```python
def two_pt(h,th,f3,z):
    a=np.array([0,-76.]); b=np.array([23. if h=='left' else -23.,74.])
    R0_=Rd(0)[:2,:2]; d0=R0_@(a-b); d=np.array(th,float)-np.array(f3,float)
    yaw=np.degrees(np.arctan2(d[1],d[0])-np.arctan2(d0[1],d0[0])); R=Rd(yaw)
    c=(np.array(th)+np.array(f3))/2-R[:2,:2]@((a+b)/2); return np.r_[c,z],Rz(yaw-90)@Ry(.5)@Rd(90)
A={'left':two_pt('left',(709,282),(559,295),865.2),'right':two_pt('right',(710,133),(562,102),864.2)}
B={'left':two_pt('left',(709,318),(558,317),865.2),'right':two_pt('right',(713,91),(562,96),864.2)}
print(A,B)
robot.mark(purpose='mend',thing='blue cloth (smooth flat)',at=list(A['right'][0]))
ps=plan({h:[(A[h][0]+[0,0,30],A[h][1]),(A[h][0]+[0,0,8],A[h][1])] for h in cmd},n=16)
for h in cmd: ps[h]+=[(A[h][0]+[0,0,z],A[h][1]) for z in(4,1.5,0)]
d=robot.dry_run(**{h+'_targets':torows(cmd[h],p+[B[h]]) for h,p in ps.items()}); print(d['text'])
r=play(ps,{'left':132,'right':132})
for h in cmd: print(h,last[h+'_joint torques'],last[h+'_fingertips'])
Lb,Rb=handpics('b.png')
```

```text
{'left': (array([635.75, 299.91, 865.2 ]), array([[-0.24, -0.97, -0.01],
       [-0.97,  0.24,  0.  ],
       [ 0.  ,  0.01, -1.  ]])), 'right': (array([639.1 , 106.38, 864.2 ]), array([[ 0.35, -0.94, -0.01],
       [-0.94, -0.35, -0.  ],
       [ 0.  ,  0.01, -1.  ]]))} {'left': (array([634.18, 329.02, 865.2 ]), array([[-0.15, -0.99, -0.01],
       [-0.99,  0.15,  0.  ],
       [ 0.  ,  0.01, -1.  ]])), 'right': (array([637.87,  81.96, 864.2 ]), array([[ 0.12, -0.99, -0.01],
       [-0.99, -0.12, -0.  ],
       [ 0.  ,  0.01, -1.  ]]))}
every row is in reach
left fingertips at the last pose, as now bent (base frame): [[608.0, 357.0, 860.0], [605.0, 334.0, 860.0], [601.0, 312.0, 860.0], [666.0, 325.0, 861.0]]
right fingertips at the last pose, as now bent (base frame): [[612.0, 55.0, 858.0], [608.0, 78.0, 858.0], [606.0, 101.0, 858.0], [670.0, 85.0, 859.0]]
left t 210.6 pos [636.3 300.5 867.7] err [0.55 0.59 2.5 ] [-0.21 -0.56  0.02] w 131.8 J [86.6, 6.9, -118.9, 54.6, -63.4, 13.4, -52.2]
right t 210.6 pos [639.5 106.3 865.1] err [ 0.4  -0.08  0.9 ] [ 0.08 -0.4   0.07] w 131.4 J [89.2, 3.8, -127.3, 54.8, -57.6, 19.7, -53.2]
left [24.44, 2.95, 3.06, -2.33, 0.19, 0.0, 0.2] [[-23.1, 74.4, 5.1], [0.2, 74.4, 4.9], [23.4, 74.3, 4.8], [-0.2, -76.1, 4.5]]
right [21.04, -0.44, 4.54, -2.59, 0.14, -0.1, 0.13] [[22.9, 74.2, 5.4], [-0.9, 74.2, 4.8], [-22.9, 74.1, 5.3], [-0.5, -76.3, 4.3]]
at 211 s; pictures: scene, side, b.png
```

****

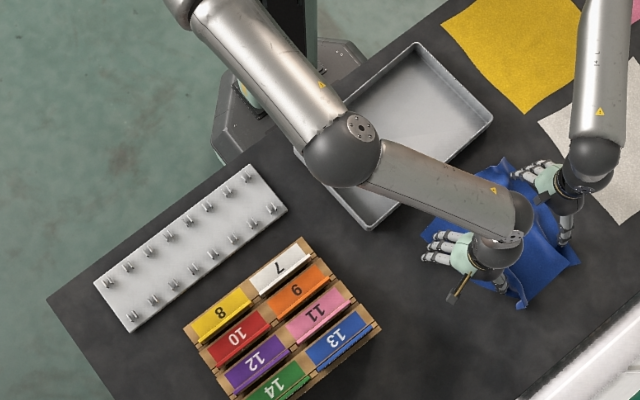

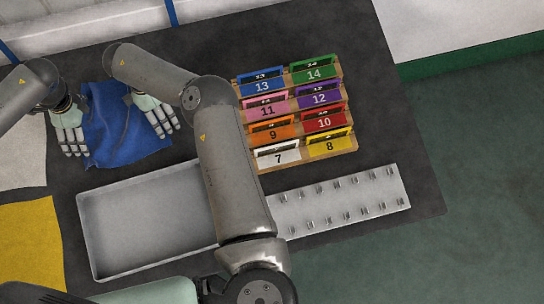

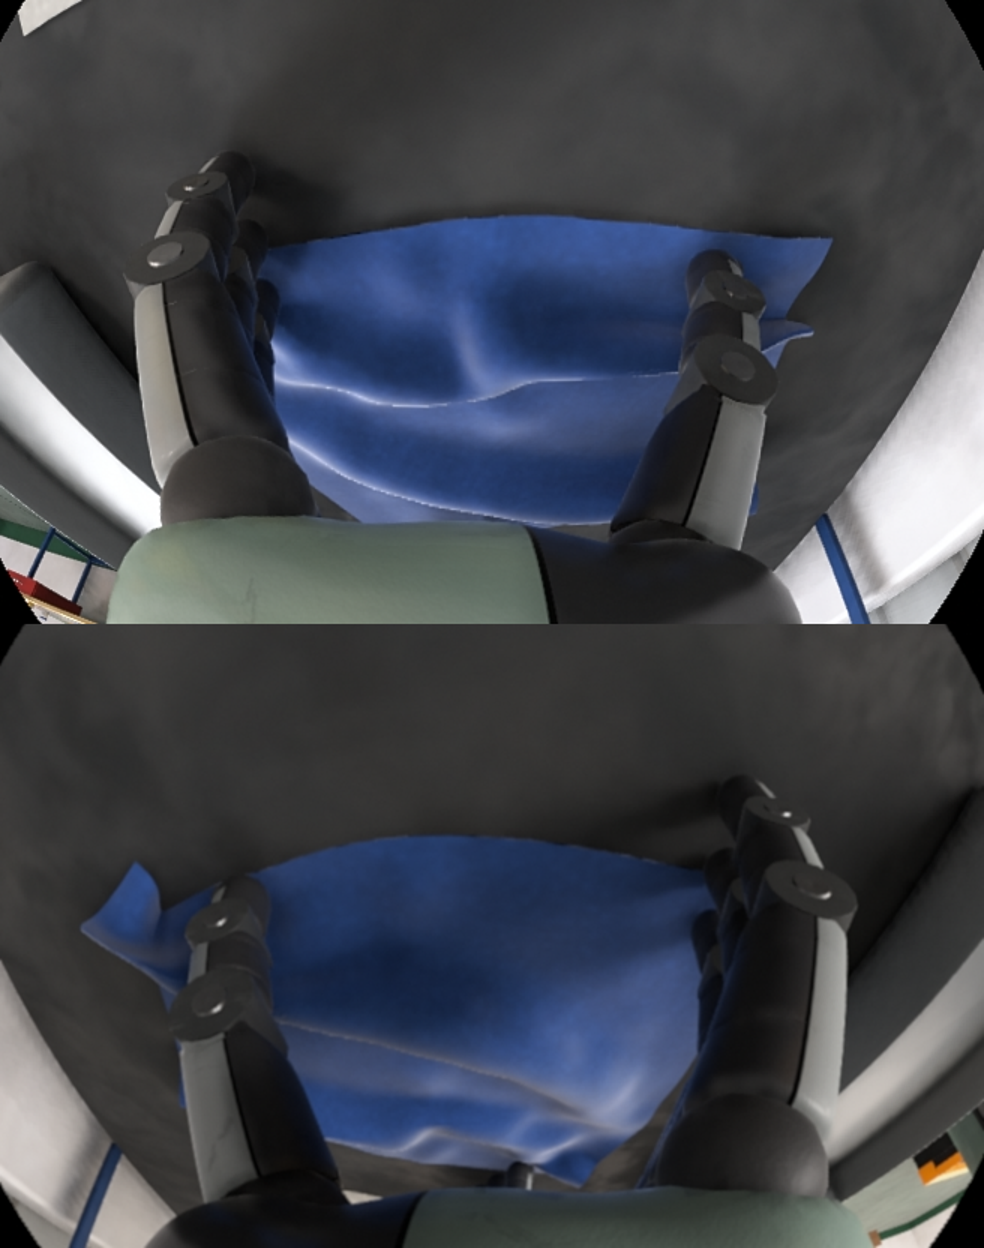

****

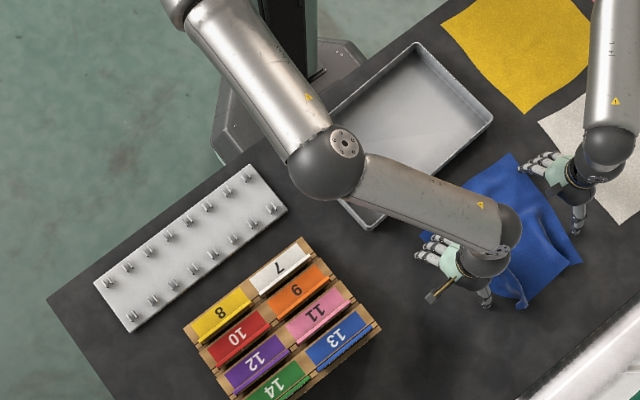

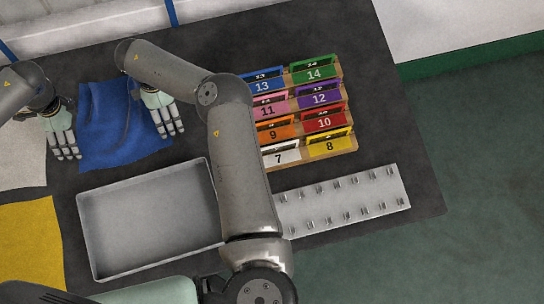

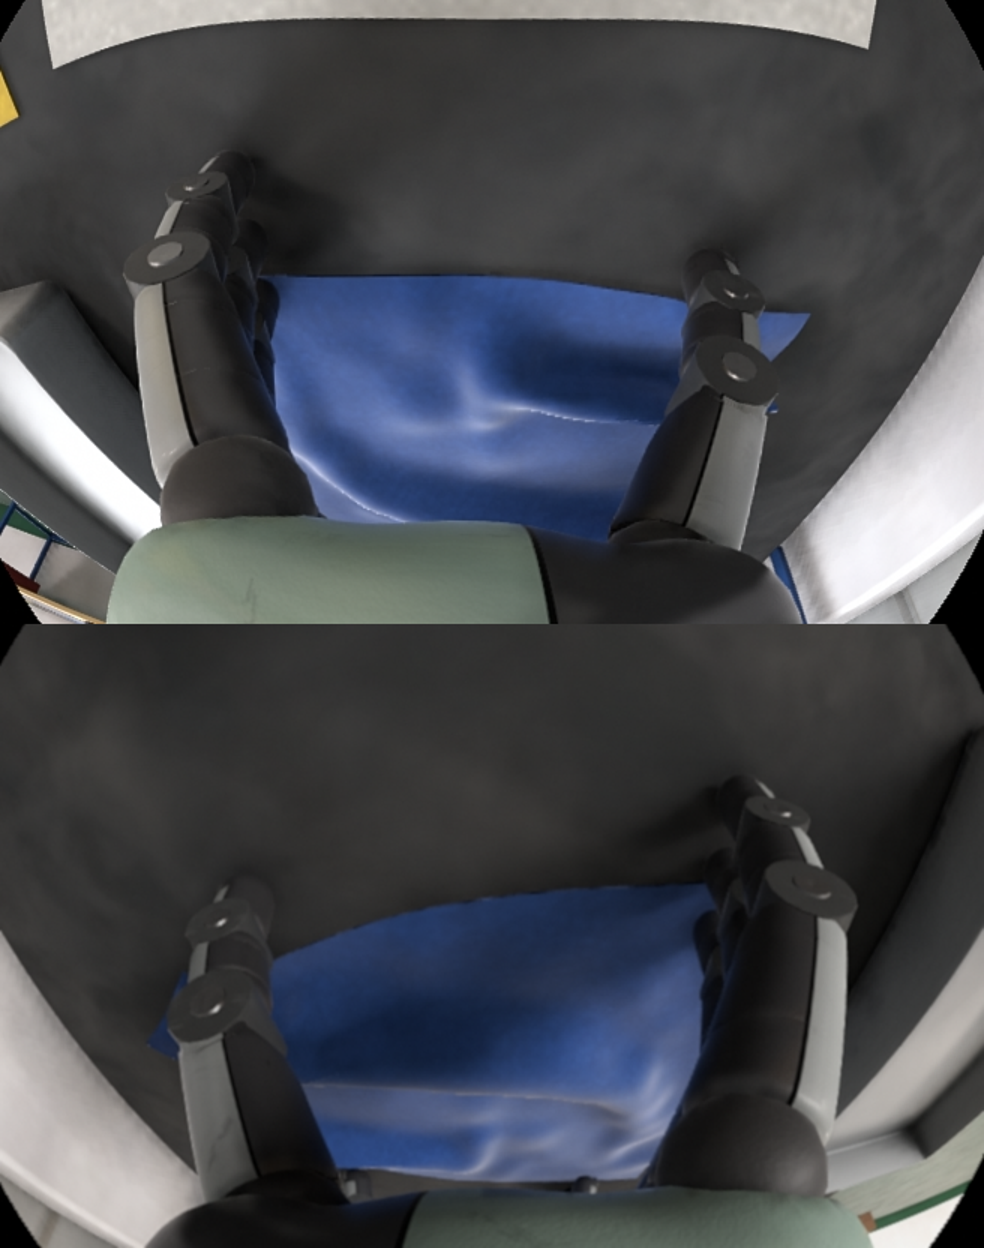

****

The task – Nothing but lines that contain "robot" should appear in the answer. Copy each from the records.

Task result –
robot.mark(purpose='mend',thing='blue cloth (smooth flat)',at=list(A['right'][0]))
d=robot.dry_run(**{h+'_targets':torows(cmd[h],p+[B[h]]) for h,p in ps.items()}); print(d['text'])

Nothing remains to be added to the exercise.